The law forbids companies from having pay disparities based on gender, race, national origin, religion, age and disabilities. The problem lies in that the most noble reasons for pay disparities, market conditions and merit pay, are intangibles that are difficult to measure. This opens up employers to the potential for litigation if they don't follow a rigid pay scale based on seniority and measurable experience like diplomas and licenses.
It would be folly to argue that there are never injustices in pay structures, but the solution to such injustices is for workers to move on to work for employers who pay them their true value. In my own salary negotiations, I have found that there are few negotiating techniques more effective for a valuable, underpaid employee than seriously threatening to leave the company. Great employees are hard to come by and considerable worth a premium over other employees who may have the same race, education and years experience but not work as effectively.
Market conditions can also play a considerable role. During the Internet bubble of the late nineties, my company had such a difficult time finding workers that I ended up hiring less qualified workers than myself at higher wages that I was making. I knew, however, that if the wage disparity continued, I could move to another company or request a pay rise. Further, I was well aware that these new, highly paid employees would be the first to be fired when times were hard. Ultimately, my company raised wages of existing "underpaid" employees to curb the tempation to leave the company.

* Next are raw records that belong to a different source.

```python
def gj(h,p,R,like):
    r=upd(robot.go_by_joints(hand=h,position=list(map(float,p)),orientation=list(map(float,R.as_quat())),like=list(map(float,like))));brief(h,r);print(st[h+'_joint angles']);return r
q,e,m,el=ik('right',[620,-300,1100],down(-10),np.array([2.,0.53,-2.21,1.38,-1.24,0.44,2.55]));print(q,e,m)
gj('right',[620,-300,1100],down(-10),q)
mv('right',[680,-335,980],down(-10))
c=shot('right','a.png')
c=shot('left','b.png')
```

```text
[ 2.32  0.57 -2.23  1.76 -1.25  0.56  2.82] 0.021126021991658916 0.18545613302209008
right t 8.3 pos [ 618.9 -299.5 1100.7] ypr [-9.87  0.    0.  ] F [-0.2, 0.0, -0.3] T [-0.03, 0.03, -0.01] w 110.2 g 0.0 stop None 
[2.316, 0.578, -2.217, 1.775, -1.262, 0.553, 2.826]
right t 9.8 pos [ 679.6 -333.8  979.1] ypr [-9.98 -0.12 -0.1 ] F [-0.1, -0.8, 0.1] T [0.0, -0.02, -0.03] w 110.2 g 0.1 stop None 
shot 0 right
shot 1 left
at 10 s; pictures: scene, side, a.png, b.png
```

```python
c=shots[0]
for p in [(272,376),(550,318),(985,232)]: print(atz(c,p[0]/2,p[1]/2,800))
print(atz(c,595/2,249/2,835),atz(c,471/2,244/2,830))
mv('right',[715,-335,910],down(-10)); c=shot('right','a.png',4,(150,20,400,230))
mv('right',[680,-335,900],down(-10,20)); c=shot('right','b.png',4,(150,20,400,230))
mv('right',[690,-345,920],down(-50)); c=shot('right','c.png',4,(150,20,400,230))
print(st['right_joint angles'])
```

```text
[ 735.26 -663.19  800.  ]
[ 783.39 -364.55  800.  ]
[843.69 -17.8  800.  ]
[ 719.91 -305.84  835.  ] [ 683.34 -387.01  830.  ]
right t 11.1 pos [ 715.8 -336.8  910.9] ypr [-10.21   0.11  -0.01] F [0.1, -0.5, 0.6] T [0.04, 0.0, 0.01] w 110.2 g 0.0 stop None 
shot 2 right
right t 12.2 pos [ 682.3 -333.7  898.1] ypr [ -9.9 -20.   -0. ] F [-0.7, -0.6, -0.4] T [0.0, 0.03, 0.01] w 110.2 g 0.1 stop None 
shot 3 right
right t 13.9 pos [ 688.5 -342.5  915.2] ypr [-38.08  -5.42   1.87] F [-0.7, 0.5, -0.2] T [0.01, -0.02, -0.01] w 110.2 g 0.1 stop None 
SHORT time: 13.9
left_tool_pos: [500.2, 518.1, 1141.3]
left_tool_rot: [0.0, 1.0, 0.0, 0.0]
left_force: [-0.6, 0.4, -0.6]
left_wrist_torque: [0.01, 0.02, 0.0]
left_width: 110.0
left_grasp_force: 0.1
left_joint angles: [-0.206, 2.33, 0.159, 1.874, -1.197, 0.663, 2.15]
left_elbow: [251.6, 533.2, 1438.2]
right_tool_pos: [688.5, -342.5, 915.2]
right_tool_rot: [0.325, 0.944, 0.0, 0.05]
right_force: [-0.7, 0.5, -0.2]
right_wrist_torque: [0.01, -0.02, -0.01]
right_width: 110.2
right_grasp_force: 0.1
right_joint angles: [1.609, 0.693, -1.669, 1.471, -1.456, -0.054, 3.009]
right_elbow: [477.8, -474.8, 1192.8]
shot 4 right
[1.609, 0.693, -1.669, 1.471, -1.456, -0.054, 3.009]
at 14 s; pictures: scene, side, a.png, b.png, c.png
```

In bear markets like the current one, with rising unemployment, the expanding pool of skilled, unemployed workers will cause wage levels in many industries to fall. New hires are rationally paid less than existing employees, creating pressure for existing employees to work harder to avoid getting fired. If companies were forced to re-level wages to market conditinos every six months or to hire new workers based on a rigid, out-dated pay scale, they would be unable to effectively adapt to changing labor market conditions. Who would want to work for a company that re-leveled their wages to market conditions every year? Who would want to work for a company that paid mediocre and exceptional workers with the same seniority the same wage?
Perhaps the most ironic aspect of the new policy is that Obama also actively promotes volunteerism. In other words, he encourages people to work for free. We have a lot of unpaid volunteers at my school, for example, and they are mostly the wives of well-paid husbands who have their children enrolled. This new law makes a dangerous proposition of paying a modest stipend to such volunteers. Unless such volunteers are paid the same wages as other full-time employees performing similar functions, they cannot be offered a cent for fear of litigation under this new law. In other words, Obama would prefer that some people not be paid at all, rather than allow the possibility of them being paid at pay levels agreeable to both parties.
Most noble reasons for wage disparity are intangibles like work ethic, reliability and market conditions which are difficult to measure. This new law will force companies to try to defend such practices in court. Companies should be fearful of hiring new workers under these conditions and may very rationally consider outsourcing more of their operations to countries where merit pay is still legal. They might also be expected to hire a less measurably diverse work force, as gender, race, national origin, religion, age and disability diversity is now, more than ever, a liability. All hail the first unemployment, anti-diversity and outsourcing encouragement law of the Obama administration.